Profile, a videoconferencing system that includes a new codec, a camera, video displays, microphones, speakers and a remote control, is designed for deployment in team meeting rooms. The components mount in an aluminum housing that has a back cover so no wiring is exposed.
The company describes the Profile system as providing high-definition conferencing as opposed to telepresence. The differences include the maximum screen size, the number of inputs the gear can support, the video resolution and the number of sites that can be linked during a session.
Profile also doesn't include matching furniture and backdrops that promote the illusion that participants at distant sites are just across the table.
Profile with one screen costs $US38,900 whereas Tandberg's low-end telepresence system costs $69,900.

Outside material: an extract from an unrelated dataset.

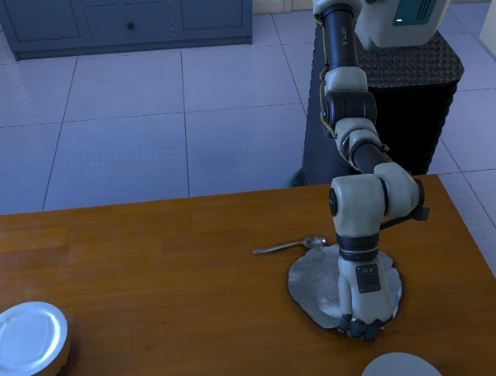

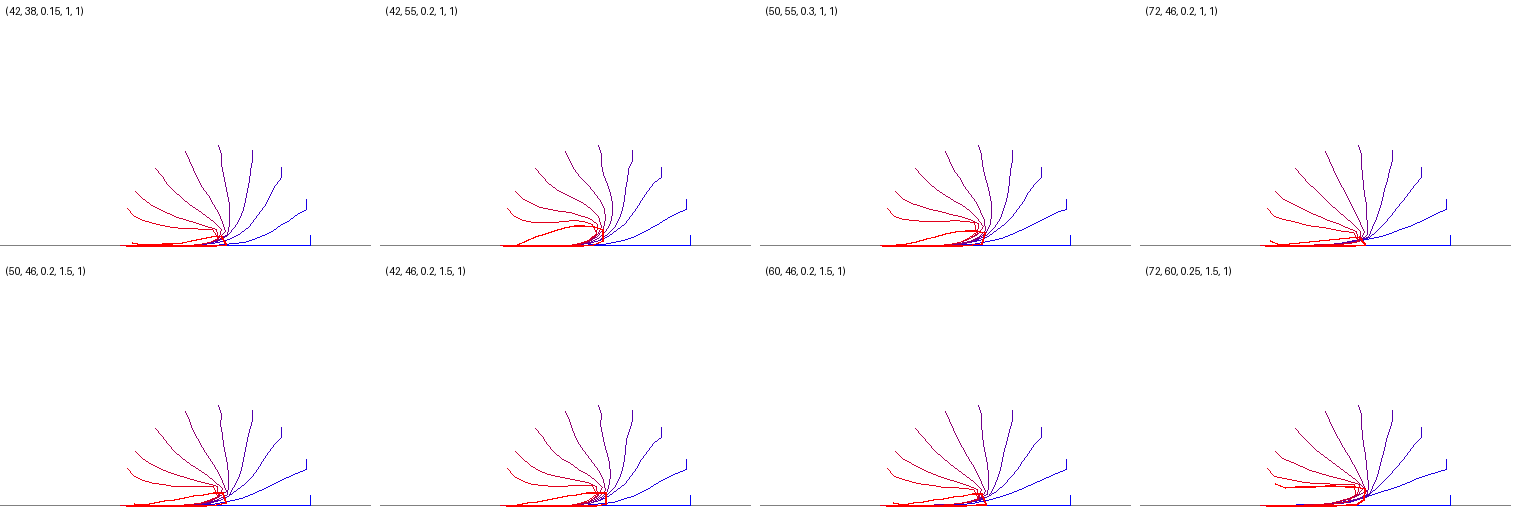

The system will compete against gear made by Polycom and Lifesize, says Roopam Jain, an analyst with Frost & Sullivan. Midsize businesses looking to use videoconferencing will be drawn to the Tandberg Profile, particularly businesses involved in education and telemedicine, she says.
The new Profile system is built around a new video codec called C60, a slimmed down version of the C90 telepresence codec introduced last year.
The C60 base model included in the Profile system supports four high-definition inputs total; three simultaneously. The base model also supports up to four sites, each with its own transcoder at up to 720p, not the full HD 1080p. A separate premium resolution package boosts that to 1080p.
Tandberg also sells the C60 codec separately for $21,900.
Profile supports either single 41-inch or 52-inch video screens or two 52-inch screens. Tandberg telepresence systems support 65-inch displays. The dual-screen Profile system displays participants on one screen and other input, such as presentations, on the other.